In any case, my experiences were those of an outsider: someone who had committed the offense of learning Arabic like a Syrian, rather than a Lebanese – and not someone who had committed the evidently graver offense of being Syrian, like Rasha.

Here is her article – enjoy!

The Lebanese hairdresser had a sleight of hand typical to his profession, alternating quickly between his left and right hand as he cut, razored, pulled and tugged the strands of my hair. He came highly recommended by a friend, so I wasn’t worried about the way my hair was going to look when he was done.

But I was worried about him picking up on my Syrian accent, given that I was in an area of Beirut where many hold strong anti-Syrian sentiments.

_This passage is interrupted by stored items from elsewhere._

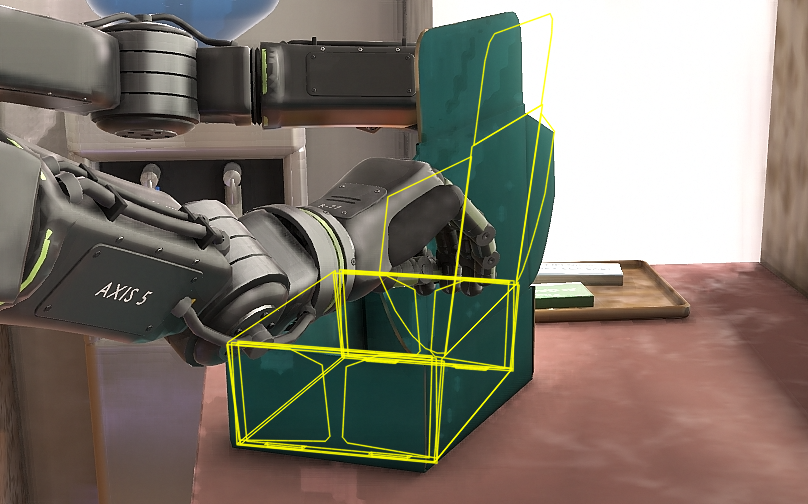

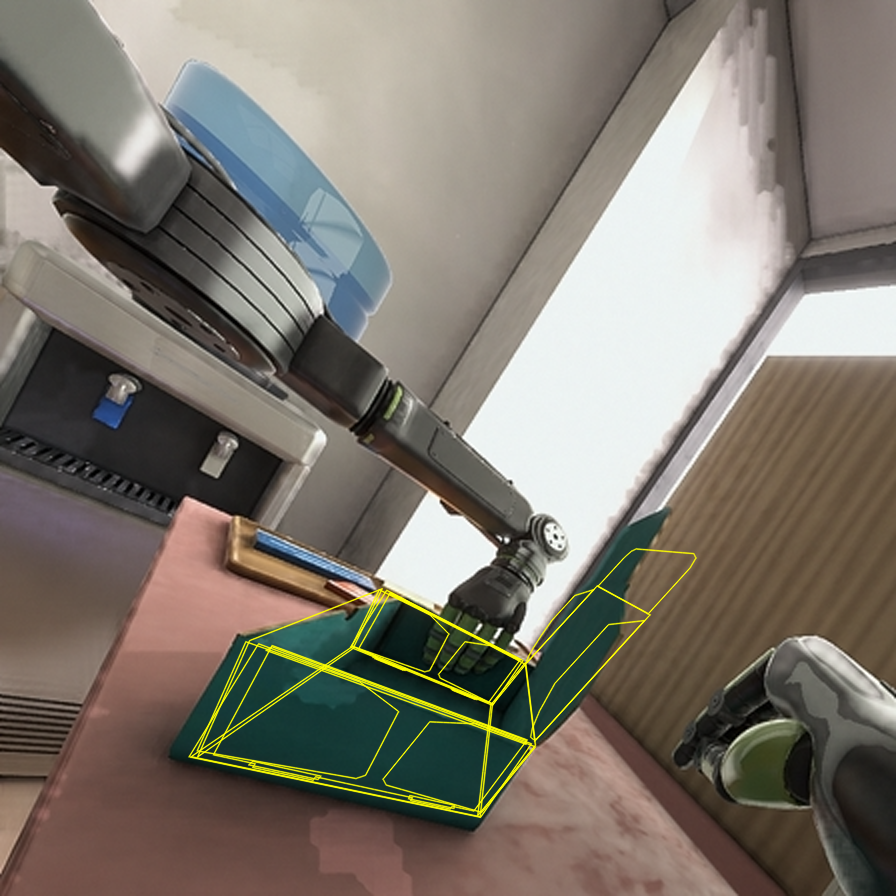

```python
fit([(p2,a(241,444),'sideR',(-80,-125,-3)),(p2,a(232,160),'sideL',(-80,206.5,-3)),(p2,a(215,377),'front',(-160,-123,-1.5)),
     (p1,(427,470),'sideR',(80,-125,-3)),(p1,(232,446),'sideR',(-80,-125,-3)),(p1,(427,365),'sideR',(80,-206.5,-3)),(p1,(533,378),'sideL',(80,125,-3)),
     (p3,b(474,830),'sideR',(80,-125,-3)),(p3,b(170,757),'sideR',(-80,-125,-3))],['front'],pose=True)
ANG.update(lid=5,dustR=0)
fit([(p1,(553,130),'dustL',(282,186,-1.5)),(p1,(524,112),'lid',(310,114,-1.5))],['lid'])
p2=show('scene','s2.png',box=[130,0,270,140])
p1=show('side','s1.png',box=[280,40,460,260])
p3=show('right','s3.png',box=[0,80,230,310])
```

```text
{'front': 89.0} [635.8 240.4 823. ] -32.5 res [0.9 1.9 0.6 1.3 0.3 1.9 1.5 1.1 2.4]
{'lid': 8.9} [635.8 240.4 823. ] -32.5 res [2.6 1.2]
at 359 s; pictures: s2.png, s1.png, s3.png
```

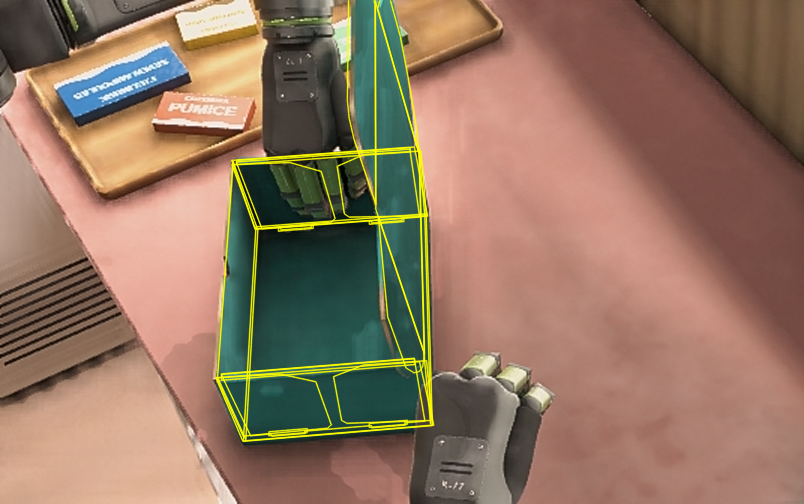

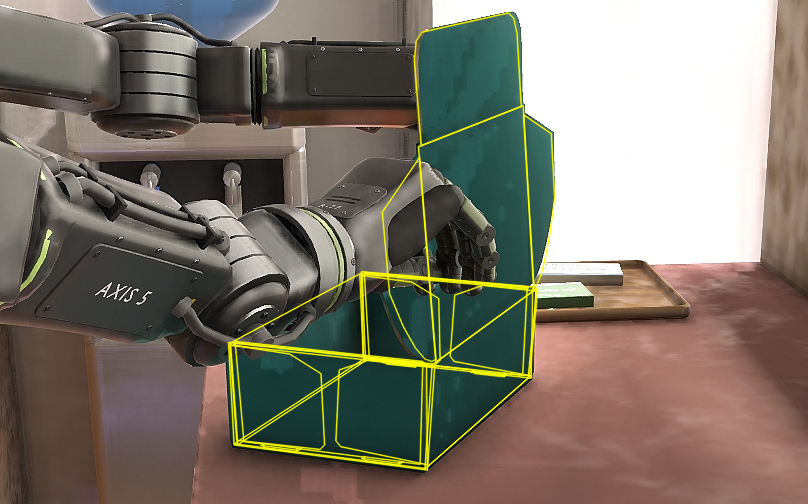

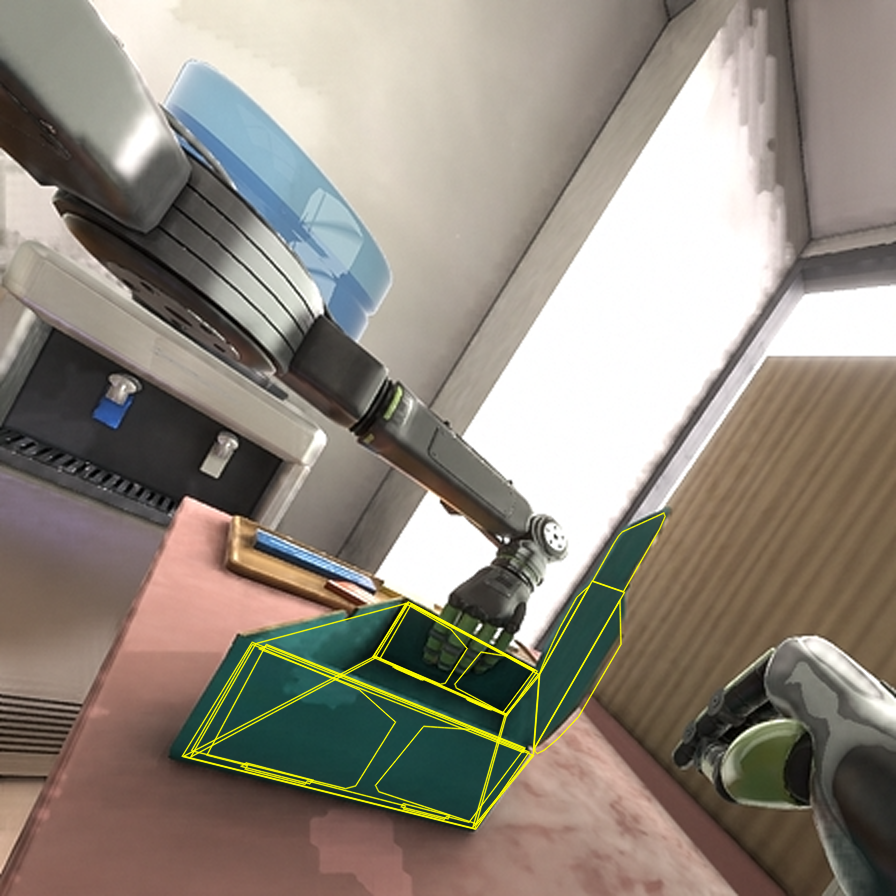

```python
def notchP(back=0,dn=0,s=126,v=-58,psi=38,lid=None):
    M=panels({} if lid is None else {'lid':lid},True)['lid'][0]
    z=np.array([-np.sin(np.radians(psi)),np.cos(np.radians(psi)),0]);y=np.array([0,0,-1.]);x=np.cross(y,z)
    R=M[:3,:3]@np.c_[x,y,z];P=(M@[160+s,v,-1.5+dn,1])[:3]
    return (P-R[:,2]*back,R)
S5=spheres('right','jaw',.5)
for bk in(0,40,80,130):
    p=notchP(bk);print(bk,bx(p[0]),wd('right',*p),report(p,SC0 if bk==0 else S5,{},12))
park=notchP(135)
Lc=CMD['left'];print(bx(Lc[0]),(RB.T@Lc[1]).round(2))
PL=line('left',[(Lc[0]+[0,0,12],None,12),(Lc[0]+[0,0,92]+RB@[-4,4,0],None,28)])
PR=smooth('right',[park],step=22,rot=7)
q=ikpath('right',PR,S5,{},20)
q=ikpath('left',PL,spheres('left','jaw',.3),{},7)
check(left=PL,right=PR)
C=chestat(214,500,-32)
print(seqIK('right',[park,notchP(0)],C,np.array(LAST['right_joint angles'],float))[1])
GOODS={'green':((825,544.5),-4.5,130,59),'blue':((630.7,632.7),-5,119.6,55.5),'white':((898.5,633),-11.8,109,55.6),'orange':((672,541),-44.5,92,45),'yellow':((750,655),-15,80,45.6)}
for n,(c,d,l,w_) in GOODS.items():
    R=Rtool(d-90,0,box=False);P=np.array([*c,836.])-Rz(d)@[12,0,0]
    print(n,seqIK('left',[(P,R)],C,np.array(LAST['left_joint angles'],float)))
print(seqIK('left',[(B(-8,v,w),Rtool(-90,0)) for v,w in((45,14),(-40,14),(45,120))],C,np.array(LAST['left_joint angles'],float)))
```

And then came the inevitable.

“Are you Lebanese?” he asked.

Sometimes I purposely don’t speak Arabic when I venture into anti-Syrian areas in Lebanon. During a road trip to Batroun, a charming small town with a staunchly anti-Syrian community, my Lebanese friend made me promise not to say a single word in Arabic.

“They’ll pick up you’re Syrian from the minute you open your mouth,” she warned.

Though her concern was exaggerated – violence motivated by hatred is extremely rare since the end of the civil war in Lebanon – times were tense, and people might have been rude or snooty towards us if they had found out that I was Syrian.

Your accent in the Arab world is like an identity card. Even the unfamiliar ear can place you in a region, be it the Gulf, the Levant, Egypt or North Africa. The familiar ear can even figure out if you’re an urban or rural Syrian, a Damascene or from Aleppo, a Kurd from northern Iraq or a Shiite from the south, an Algerian or a Moroccan, and whether you grew up locally or abroad.

Accents also often are the butt of political jokes, like the popular favourite for Lebanese and Syrians taking political jabs at each other.

It pokes fun of the words moo and ma, Syrian and Lebanese slang for “right”, as in: “You’re coming to dinner, moo?”

“‘Moo’? What are we? Cows?” goes the joke.

“Better than ‘ma’,” it continues. “‘Ma’ is for sheep.”

Given my propensity to say moo, I couldn’t lie to the hairdresser, so I confessed that I was Syrian.

“Emm,” he muttered, his face visibly annoyed. I briefly worried he might purposely ruin my hair, which would be a disaster given I was to attend a posh Syrio-Lebanese wedding later and needed it to be flawless.

“You’re Syrian from both parents?” he asked.

Here, I thought, could be my way out. I could lie and end the conversation amicably, guaranteeing a good haircut. Or I could keep playing cat and mouse and see where the game took us.

“Umm, no. My mother is American,” I lied.

“Aaah, OK,” he said, looking relieved, as if everything about me finally made sense to him.

The most striking thing when travelling from Syria to Lebanon is how politicised everything is in Lebanon. While Syrians are bashful about discussing domestic politics, the Lebanese think nothing of asking you where you stand on their domestic political spectrum the minute they meet you.

“Are you with or against?” is probably the most common question in Lebanon after “what’s your name?”

I was still at the hairdresser’s watching my transformation in the mirror when I was asked this question.

“Are you with or against the Americans?” the hairdresser said.

Before I could answer, a customer in her mid fifties walked in frazzled, her short blonde-dyed hair brittle and uncombed. According to my friend, this hairdresser is known to the stars and the wives of politicians.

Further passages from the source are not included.